В те минуты, над полуистлевшей книжкой, я ощутила прилив острого, обжигающего счастья — словно взмыла вверх на дельтаплане: я им гордилась. Не как отцом, нет, — для этого он был уже слишком далеко во времени, — а как человеком, которым могла бы восхищаться, если бы встретила сейчас.

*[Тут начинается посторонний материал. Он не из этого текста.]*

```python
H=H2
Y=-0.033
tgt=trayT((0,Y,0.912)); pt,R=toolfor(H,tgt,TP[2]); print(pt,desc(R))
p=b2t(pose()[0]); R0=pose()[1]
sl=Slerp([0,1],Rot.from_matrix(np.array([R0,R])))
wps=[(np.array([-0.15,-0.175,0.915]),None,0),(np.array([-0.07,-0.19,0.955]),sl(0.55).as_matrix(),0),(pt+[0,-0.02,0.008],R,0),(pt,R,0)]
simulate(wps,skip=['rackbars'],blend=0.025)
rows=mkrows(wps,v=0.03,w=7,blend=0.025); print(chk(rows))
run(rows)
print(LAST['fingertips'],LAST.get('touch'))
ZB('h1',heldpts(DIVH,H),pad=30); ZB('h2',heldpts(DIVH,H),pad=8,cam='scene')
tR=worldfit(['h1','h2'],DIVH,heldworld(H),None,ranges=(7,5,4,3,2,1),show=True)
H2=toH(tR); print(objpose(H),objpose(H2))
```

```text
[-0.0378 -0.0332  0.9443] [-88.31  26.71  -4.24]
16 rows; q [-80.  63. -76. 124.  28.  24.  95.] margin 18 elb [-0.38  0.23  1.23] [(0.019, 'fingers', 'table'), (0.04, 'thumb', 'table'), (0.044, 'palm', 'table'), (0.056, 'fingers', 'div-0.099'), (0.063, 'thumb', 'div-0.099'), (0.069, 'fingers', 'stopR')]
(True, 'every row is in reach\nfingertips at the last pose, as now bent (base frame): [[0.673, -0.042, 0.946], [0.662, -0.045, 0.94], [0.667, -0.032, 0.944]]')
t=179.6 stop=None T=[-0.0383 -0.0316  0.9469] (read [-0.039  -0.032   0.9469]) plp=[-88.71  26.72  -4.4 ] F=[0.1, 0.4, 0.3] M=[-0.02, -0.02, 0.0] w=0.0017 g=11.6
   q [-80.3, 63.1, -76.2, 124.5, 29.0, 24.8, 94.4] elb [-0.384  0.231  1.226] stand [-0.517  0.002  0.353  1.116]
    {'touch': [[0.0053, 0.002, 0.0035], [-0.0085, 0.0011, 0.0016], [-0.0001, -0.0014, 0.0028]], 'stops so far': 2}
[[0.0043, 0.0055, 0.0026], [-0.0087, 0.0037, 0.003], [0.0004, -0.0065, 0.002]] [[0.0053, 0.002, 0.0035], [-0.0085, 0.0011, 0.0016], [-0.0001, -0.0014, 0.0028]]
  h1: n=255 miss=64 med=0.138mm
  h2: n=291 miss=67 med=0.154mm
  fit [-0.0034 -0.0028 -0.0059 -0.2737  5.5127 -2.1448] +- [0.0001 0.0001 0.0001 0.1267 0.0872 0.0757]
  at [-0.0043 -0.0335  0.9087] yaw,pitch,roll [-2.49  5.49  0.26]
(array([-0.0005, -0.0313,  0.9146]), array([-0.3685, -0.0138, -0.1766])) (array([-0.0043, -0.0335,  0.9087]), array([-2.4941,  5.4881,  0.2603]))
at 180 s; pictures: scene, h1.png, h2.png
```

Бог знает с каких пор мне не встречались такие люди (может, они и в самом деле все повымерли?!), и неудовлетворенная потребность в них — не обязательно среди близкого окружения, я и на расстоянии согласна восхищаться, было бы чем! — эта потребность с годами все сильнее подсасывала изнутри, оборачиваясь чем-то вроде авитаминоза или сексуального голода, — а тут на меня будто живой водой плеснули: как же так, не замечая, бормотала я вслух, как же так могло случиться, — отложив книжку, бродила по комнате, будто пытаясь на ощупь отыскать потерянную вещь, и снова падала в кресло, невидящим взглядом — на ту же страницу, мысль петляла, спотыкалась сама об себя, все не решаясь упереться в окончательно четкую формулировку: как же так могло случиться, что я ничего о нем не знаю и уже никогда не узнаю, ничего не осталось, никаких свидетельств о его жизни — той, какой она была на самом деле: он не писал частных писем, не вел дневник, не оставил никаких слепков своего внутреннего «я», по которым я теперь могла бы взять след, — ничего, кроме случайной пометки на полях случайной книжки…
«Вот!!!»
С тех пор я верю оброненным мелочам — гораздо больше, чем готовым историям, которые кто-то для меня уже выпотрошил, зажарил, заправил и подал на стол. Я верю уцелевшим жестам и пометкам в книгах, запечатленным на любительских снимках случайным гримаскам и неправильно надгрызенным мундштукам: я — детектив Коломбо начала нового века (не смейся, пожалуйста!). Я знаю, что эти останки погибших цивилизаций — многих-многих погибших цивилизаций, когда-то существовавших под человеческими именами, — не врут. Если вообще есть способ что-либо понять о чужой жизни (тут со своей собственной попробуй разберись!), то только вот так («вот!!!»). Все остальное мы уже слышали, всем остальным мы уже накушались, спасибо...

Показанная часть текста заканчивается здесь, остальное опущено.